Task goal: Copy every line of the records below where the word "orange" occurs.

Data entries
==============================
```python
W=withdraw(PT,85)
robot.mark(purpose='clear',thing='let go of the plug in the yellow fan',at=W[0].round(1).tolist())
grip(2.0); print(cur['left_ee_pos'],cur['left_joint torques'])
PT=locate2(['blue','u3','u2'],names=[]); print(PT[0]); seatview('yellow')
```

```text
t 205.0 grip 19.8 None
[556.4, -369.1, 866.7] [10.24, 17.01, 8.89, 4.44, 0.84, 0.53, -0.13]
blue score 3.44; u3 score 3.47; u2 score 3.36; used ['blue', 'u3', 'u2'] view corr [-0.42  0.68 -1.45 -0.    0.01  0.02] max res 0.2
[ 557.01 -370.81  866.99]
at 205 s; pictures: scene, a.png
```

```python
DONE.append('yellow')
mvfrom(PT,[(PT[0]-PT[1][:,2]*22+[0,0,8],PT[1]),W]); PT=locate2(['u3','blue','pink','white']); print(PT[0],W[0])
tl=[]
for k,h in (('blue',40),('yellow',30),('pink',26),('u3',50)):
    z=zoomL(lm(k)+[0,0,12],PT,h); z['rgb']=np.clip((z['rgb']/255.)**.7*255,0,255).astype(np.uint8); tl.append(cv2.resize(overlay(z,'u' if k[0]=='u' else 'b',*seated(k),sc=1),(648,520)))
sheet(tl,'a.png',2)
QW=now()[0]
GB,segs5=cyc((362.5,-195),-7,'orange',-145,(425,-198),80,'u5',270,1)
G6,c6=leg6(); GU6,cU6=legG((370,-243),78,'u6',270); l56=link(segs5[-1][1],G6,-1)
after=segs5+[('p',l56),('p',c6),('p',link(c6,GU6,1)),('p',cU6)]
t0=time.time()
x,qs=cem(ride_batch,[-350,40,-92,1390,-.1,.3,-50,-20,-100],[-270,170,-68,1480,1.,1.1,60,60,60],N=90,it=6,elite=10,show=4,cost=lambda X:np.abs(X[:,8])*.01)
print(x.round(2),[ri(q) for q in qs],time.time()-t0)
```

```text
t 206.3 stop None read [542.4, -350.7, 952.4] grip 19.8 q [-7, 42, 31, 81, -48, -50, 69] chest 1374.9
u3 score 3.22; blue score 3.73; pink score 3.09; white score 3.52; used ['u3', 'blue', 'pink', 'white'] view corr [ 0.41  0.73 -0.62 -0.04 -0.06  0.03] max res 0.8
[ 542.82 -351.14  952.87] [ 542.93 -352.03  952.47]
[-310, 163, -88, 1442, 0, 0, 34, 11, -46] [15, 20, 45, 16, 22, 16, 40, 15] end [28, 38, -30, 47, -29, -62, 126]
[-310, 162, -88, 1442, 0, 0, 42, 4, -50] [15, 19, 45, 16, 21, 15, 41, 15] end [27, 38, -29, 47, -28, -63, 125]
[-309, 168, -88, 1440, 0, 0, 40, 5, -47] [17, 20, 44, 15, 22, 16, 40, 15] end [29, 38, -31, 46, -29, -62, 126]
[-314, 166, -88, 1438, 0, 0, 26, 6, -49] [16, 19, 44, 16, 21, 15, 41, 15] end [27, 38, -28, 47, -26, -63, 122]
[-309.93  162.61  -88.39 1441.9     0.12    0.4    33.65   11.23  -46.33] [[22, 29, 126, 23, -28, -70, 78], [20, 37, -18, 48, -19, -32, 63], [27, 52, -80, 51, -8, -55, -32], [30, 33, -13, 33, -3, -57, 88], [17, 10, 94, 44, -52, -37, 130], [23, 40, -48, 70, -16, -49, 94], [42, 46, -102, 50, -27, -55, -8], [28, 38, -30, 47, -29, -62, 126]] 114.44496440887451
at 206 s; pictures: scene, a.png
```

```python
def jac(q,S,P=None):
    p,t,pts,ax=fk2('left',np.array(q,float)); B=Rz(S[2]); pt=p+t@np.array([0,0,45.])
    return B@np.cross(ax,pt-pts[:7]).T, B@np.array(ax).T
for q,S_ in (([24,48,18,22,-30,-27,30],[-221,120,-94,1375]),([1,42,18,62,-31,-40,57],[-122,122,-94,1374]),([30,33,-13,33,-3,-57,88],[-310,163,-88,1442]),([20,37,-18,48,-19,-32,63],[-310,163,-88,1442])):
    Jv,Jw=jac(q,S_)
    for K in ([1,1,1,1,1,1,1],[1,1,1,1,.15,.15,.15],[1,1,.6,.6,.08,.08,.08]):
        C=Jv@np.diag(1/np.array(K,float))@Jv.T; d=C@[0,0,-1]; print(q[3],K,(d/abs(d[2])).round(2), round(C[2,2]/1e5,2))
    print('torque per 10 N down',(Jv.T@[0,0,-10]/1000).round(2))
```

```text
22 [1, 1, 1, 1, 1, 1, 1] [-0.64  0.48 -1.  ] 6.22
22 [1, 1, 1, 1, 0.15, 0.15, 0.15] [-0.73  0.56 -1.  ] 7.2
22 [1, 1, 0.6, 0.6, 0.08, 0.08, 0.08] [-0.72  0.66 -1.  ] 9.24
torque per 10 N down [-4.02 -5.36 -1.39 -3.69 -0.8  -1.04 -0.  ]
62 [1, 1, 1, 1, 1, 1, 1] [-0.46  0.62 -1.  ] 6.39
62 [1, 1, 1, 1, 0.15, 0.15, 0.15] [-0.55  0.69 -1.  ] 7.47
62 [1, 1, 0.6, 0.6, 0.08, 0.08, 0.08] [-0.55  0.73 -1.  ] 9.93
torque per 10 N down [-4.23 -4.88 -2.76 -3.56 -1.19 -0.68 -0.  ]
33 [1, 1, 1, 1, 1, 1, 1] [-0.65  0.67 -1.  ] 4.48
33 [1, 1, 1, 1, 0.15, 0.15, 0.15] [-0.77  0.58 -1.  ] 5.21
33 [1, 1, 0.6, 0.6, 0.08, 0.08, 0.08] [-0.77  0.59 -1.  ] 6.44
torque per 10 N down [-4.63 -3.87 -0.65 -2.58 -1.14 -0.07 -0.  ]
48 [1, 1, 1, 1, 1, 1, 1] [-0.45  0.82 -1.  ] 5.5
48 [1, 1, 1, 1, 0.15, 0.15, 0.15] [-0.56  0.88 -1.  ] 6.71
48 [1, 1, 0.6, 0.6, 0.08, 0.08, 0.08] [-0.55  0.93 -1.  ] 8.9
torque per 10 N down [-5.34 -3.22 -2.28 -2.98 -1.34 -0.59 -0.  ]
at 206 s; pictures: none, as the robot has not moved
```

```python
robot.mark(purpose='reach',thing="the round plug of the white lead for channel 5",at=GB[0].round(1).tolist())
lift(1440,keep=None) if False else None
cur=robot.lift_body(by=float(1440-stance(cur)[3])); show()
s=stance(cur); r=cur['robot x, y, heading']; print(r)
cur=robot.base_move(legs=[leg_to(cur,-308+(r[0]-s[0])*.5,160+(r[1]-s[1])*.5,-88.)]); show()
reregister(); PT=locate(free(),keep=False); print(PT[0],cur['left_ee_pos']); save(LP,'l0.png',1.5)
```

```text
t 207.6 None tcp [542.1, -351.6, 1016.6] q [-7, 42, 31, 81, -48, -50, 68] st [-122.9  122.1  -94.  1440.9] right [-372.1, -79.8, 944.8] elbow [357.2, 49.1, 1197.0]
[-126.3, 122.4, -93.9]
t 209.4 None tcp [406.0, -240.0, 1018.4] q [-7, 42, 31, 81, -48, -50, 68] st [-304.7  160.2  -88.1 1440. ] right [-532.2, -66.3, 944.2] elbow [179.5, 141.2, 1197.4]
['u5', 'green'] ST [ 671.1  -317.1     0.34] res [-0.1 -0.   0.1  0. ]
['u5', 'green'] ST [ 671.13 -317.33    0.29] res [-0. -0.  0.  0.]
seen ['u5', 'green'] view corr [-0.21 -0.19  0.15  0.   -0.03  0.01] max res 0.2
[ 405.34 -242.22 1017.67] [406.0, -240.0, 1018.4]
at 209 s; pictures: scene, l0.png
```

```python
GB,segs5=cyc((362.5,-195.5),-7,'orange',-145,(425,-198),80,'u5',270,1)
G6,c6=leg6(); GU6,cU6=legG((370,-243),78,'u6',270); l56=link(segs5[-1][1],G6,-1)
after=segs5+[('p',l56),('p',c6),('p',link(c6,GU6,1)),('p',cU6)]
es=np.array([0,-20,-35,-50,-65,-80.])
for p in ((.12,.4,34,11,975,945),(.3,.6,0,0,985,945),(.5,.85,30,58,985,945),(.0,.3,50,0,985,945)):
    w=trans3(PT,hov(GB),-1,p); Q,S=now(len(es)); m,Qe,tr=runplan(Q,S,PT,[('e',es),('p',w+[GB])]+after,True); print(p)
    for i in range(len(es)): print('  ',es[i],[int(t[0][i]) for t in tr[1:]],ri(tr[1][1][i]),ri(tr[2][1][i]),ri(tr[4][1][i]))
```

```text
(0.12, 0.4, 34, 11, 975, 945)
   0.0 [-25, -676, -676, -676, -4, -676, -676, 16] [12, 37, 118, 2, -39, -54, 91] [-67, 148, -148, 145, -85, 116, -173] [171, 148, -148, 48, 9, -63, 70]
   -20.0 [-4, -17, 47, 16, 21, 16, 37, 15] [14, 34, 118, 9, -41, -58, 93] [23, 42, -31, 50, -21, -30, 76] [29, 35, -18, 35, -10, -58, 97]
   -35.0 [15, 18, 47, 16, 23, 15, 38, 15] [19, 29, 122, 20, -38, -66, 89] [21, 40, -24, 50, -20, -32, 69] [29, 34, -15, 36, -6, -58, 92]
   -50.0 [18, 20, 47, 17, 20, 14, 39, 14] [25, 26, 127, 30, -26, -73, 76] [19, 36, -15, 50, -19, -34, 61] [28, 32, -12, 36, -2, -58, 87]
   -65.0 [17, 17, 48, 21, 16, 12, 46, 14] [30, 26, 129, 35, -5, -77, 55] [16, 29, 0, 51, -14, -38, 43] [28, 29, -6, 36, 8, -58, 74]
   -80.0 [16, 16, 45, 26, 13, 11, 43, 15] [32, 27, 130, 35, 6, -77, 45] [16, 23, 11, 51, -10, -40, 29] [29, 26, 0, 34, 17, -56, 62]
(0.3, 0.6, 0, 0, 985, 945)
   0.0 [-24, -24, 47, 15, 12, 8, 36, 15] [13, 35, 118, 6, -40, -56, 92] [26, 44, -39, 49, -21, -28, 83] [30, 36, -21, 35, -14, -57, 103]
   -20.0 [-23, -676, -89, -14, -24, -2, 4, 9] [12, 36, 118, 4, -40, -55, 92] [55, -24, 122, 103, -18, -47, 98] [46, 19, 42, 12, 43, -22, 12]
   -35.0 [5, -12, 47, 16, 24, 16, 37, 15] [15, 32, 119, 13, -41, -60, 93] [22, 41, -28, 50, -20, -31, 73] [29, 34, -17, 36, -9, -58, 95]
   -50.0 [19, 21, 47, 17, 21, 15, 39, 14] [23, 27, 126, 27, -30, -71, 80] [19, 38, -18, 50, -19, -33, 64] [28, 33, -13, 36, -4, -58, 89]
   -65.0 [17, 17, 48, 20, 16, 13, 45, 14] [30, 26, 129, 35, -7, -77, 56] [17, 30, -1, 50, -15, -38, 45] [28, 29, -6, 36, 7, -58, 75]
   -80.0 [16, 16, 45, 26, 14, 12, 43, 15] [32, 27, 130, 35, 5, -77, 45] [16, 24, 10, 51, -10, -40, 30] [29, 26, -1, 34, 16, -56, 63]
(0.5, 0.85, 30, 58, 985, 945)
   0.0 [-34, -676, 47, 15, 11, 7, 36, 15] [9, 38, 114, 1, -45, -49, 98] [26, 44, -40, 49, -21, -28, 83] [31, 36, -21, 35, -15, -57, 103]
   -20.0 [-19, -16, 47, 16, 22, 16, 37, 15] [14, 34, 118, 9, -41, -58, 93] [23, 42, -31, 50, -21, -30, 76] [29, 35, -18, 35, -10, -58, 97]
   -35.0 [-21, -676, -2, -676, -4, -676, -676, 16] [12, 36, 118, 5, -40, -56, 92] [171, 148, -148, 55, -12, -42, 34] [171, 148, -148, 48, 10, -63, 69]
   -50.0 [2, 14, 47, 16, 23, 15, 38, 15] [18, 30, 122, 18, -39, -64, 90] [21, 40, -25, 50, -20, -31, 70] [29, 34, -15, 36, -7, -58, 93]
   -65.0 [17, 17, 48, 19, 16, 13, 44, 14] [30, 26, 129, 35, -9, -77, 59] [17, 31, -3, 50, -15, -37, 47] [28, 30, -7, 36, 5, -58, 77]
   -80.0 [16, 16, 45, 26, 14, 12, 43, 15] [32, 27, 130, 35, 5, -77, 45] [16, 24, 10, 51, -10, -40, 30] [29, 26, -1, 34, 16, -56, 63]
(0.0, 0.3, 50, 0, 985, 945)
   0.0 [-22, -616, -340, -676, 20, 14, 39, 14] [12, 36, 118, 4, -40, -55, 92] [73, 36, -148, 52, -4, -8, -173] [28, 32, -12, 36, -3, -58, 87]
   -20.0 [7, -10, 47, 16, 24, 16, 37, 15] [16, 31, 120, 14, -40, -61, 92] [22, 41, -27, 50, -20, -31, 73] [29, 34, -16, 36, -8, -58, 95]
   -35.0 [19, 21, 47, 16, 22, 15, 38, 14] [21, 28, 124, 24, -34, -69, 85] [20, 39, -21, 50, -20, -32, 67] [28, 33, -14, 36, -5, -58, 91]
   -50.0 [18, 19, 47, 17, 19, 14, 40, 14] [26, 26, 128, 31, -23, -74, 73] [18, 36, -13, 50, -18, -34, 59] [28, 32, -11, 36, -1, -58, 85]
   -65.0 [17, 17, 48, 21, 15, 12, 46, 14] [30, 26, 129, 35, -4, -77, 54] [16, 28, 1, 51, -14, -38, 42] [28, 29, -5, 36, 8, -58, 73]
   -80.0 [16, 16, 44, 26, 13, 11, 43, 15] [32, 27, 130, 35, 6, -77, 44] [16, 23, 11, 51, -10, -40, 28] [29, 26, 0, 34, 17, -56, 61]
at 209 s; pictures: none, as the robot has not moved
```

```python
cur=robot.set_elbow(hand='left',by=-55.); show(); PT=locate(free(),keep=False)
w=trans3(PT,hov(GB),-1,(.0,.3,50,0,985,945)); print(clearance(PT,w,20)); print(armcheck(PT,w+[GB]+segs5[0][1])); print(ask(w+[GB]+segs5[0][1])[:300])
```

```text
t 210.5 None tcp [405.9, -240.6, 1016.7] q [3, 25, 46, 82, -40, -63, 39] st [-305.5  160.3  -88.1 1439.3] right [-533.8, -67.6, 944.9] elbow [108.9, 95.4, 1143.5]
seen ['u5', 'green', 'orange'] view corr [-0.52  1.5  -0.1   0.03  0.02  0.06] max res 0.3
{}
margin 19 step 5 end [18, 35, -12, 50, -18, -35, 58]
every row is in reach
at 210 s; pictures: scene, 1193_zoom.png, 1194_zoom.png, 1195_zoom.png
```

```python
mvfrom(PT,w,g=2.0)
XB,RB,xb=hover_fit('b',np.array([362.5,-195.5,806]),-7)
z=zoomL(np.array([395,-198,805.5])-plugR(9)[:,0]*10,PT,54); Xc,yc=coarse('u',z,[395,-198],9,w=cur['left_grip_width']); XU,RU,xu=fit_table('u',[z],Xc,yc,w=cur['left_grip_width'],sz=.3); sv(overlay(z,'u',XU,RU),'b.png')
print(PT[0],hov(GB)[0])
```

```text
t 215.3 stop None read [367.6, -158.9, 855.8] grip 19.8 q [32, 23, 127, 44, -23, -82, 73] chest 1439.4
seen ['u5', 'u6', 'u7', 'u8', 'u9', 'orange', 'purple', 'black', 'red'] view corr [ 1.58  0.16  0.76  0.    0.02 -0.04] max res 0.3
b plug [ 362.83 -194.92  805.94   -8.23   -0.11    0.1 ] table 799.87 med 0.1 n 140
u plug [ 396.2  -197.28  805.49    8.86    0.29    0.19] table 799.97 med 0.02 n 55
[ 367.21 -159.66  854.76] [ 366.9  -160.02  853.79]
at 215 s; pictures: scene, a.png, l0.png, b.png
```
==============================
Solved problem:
GB,segs5=cyc((362.5,-195),-7,'orange',-145,(425,-198),80,'u5',270,1)
GB,segs5=cyc((362.5,-195.5),-7,'orange',-145,(425,-198),80,'u5',270,1)
seen ['u5', 'green', 'orange'] view corr [-0.52  1.5  -0.1   0.03  0.02  0.06] max res 0.3
seen ['u5', 'u6', 'u7', 'u8', 'u9', 'orange', 'purple', 'black', 'red'] view corr [ 1.58  0.16  0.76  0.    0.02 -0.04] max res 0.3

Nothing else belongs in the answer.